Democratic leadership took Krell’s name off the bill, and replaced it with Assemblymembers Nick Schultz, D-Burbank, and Stephanie Nguyen, D-Elk Grove. The new bill declared that it was “the intent of the Legislature to adopt the strongest laws” to protect teenage victims and “strengthen protections in support of survivors of human trafficking” but did not say how.
That wasn’t good enough for Krell. She said she didn’t care whether her name was on the bill, but she wanted the bill to explicitly protect 16 and 17-year-old children.
“If you’re 17 years old on a street corner and an old man comes up and purchases you for sex, that’s rape,” she said. “That should be treated as a felony.”
Nevertheless, that placeholder version of the bill was approved overwhelmingly by Democrats. Krell joined Republicans and two others in her party in opposition.
Assembly Speaker Robert Rivas told reporters after it was “unfortunate” that the debate had exploded and become a wedge issue.
He said Krell had “backed away” from the agreement she made to move the bill forward. Rivas declined to say whether Krell would face consequences for how she handled the situation.
‘No matter the cost’
A few days after the floor debate, the bill got a second life. The end result looked similar to Krell’s original bill, but didn’t allow prosecutors to file felonies against people who were less than three years older than the 16 or 17 year old they solicited for sex.

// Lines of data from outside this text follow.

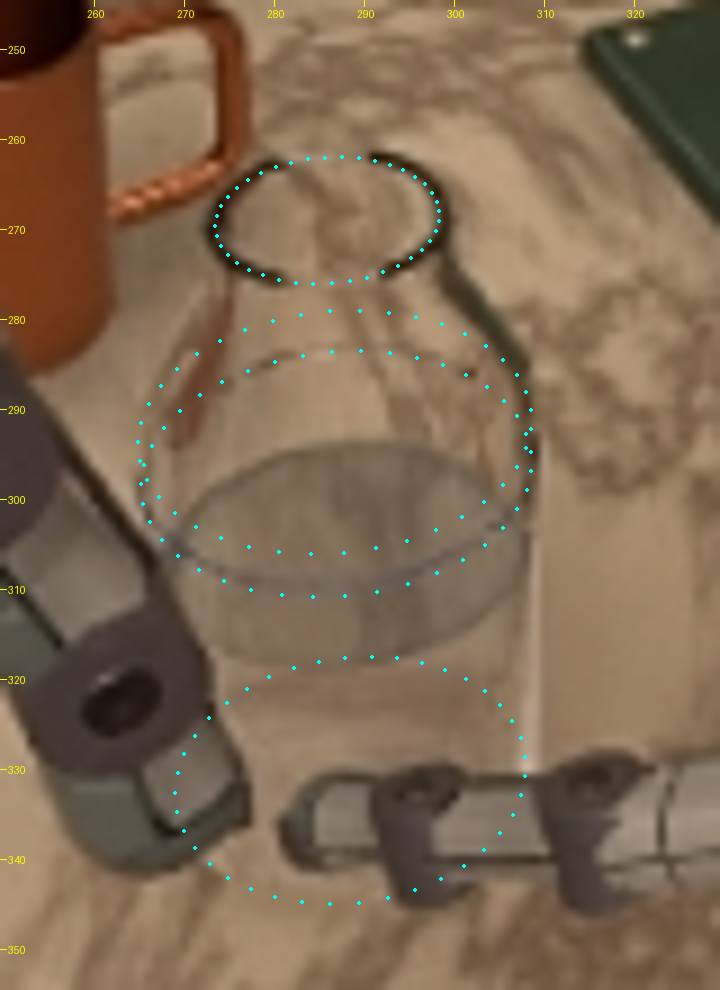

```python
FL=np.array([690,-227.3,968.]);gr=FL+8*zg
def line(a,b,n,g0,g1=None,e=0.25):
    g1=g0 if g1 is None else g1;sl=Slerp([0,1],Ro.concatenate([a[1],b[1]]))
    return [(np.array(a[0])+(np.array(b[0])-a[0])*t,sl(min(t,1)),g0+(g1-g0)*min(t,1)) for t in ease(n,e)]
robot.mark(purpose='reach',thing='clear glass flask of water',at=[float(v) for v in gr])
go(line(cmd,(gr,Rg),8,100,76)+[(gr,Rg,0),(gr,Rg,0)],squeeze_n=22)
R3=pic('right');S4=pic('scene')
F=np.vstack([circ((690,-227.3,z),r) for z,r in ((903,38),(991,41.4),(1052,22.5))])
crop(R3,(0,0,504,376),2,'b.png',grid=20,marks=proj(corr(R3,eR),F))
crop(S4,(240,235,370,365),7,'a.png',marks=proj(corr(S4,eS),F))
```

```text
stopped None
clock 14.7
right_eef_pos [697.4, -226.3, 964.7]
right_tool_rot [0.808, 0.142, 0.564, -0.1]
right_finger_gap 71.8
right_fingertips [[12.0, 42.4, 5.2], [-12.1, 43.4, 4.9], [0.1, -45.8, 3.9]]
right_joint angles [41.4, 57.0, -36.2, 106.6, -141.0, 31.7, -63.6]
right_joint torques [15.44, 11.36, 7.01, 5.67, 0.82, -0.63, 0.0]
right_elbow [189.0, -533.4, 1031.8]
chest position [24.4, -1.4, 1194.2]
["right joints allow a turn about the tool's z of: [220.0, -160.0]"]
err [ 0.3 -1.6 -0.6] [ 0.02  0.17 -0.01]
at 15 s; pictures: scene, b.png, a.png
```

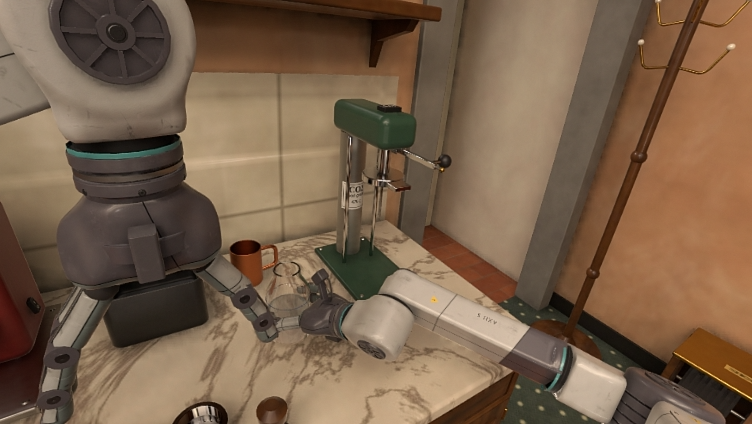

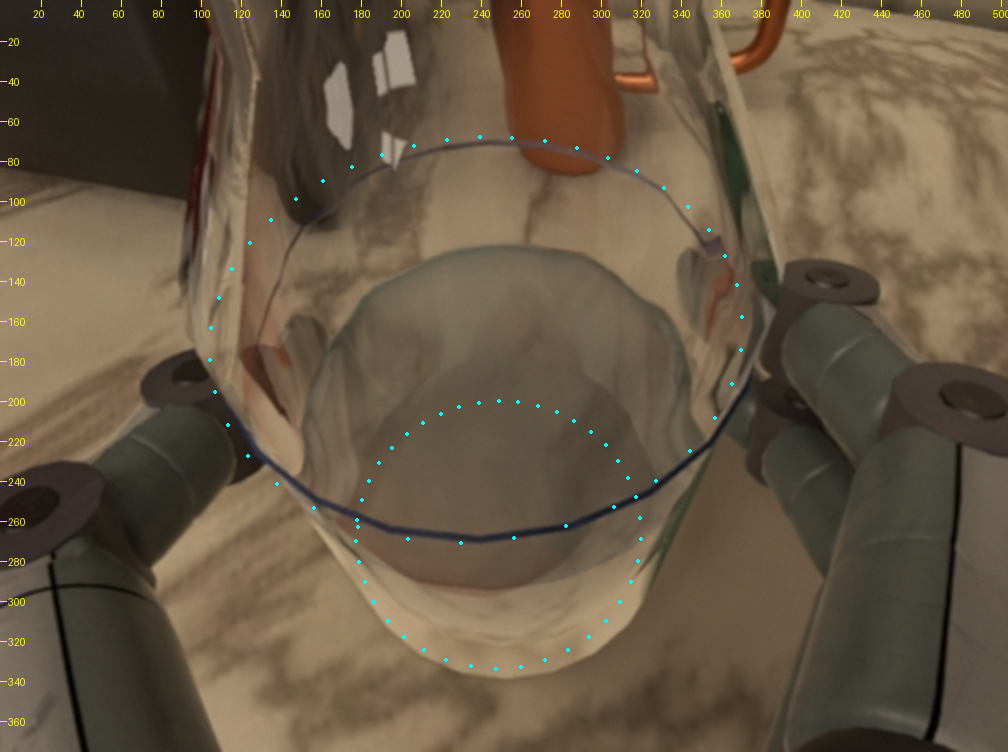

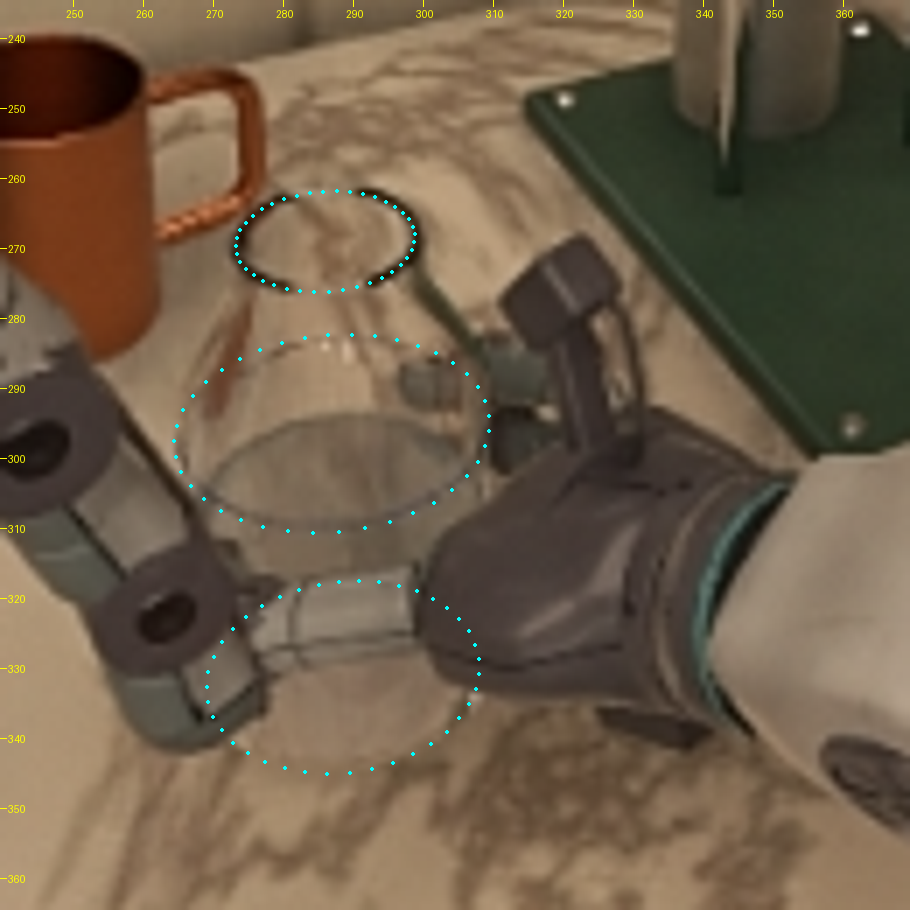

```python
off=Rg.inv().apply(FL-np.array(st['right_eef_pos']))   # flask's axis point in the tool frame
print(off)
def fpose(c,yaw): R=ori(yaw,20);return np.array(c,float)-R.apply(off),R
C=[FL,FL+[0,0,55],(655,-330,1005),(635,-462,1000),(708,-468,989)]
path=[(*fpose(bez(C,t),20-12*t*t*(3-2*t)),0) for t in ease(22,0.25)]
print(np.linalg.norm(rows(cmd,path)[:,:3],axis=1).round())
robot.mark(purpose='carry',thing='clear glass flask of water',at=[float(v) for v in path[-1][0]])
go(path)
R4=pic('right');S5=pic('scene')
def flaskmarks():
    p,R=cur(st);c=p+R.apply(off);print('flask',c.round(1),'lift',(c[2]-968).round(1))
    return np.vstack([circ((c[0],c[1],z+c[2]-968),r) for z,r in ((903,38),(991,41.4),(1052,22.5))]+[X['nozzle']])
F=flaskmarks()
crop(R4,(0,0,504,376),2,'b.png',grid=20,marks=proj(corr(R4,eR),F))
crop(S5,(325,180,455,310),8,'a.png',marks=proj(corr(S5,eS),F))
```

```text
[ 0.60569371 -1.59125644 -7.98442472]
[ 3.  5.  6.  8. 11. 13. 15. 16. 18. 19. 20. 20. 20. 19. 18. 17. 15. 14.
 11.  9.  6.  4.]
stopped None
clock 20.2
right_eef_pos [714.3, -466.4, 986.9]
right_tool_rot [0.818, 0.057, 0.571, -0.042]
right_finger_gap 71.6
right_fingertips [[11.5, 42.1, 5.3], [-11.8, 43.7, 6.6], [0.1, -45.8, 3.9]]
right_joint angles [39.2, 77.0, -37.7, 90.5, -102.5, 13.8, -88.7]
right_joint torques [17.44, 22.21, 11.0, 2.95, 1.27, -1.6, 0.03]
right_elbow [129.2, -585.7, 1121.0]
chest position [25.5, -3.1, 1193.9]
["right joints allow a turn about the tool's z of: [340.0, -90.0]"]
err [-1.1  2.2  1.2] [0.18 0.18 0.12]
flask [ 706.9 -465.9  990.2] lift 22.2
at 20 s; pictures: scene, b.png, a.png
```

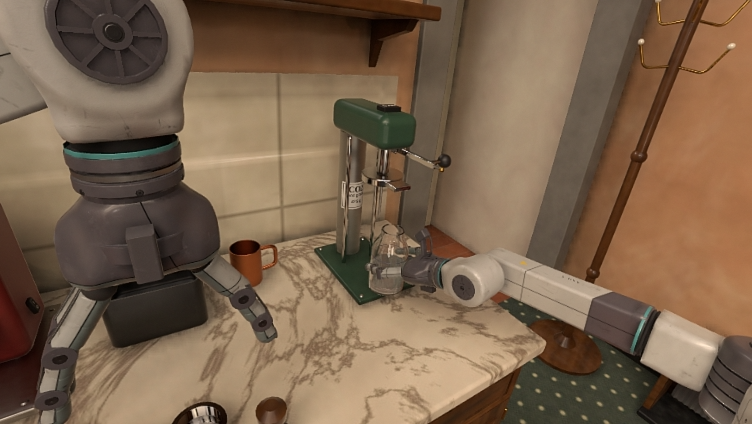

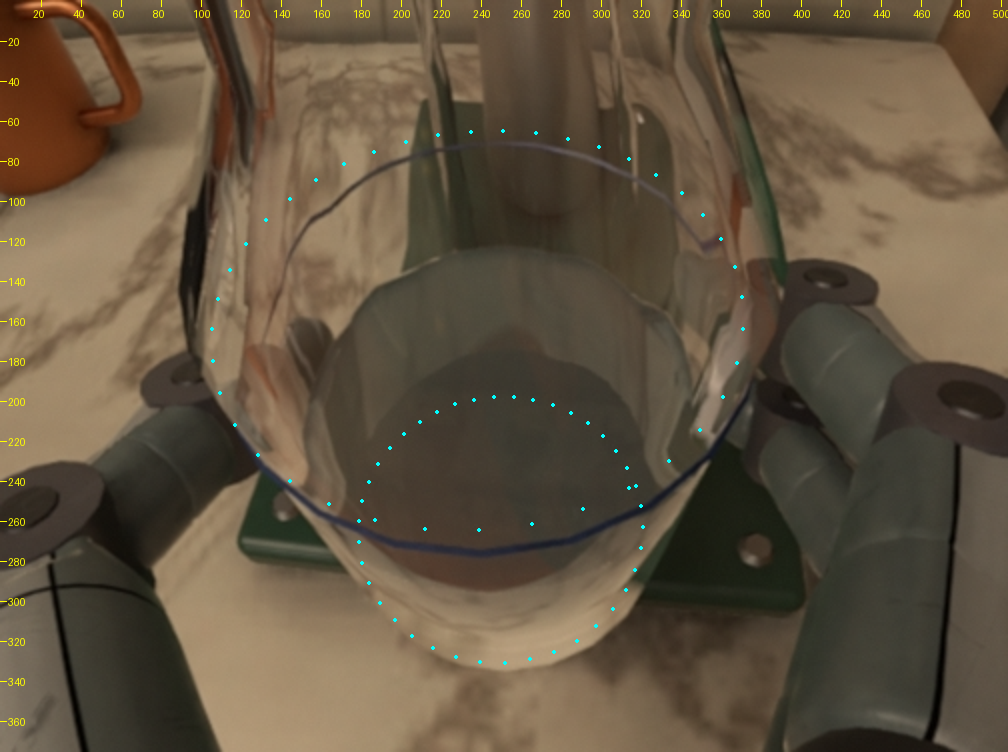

Schultz ran the changes by Krell, who approved them and signed on as a co-author. The bill advanced forward.
In the end, Krell, Schultz and Republicans all said they were happy with where the bill ended up.
But in the process, many in her party were targeted with accusations of not protecting children, and the issue put Democrats, even on the national stage, on the defensive.
During the week of the debate, the National Republican Congressional Committee put out multiple statements targeting Democratic representatives from California.
Immediately after the debate, the California Democratic Party began running ads accusing state Republicans of not protecting children. Then, the California Republican Party launched a video and social media campaign of its own singling out certain Assembly Democrats who didn’t support passing Krell’s original bill.
It’s too soon to tell whether Krell’s stubborn, dogged style will continue to serve her in the rest of her time in the Legislature — but that seems to matter less to Krell than the well-being of the victims she says she’s fighting for.
Darrell Steinberg, an attorney, former Senate President Pro Tem and Sacramento mayor, said he closely watched how the debate played out, and saw the merit in her approach.
“It’s never a mistake to vote your conscience ever,” he said. “And when you take a difficult or controversial stand that’s going to upset leadership and your colleagues, how do you navigate that in a way that allows you to maintain relationships over the course of a long session and, in some cases, many years?”
Krell told The Bee that all of the political spectacle was worth it.
“I’ll never stop fighting for victims of sex trafficking,” she said. “No matter the cost.”
This story was originally published May 11, 2025 at 5:00 AM.
CORRECTION: The story has been updated to reflect the timing of party attack ads over a sex-trafficking bill. The National Republican Congressional Committee made statements beginning April 29; the state Democratic Party started a social media ad campaign May 1. According to news reports, state Republicans started their ad campaign May 6.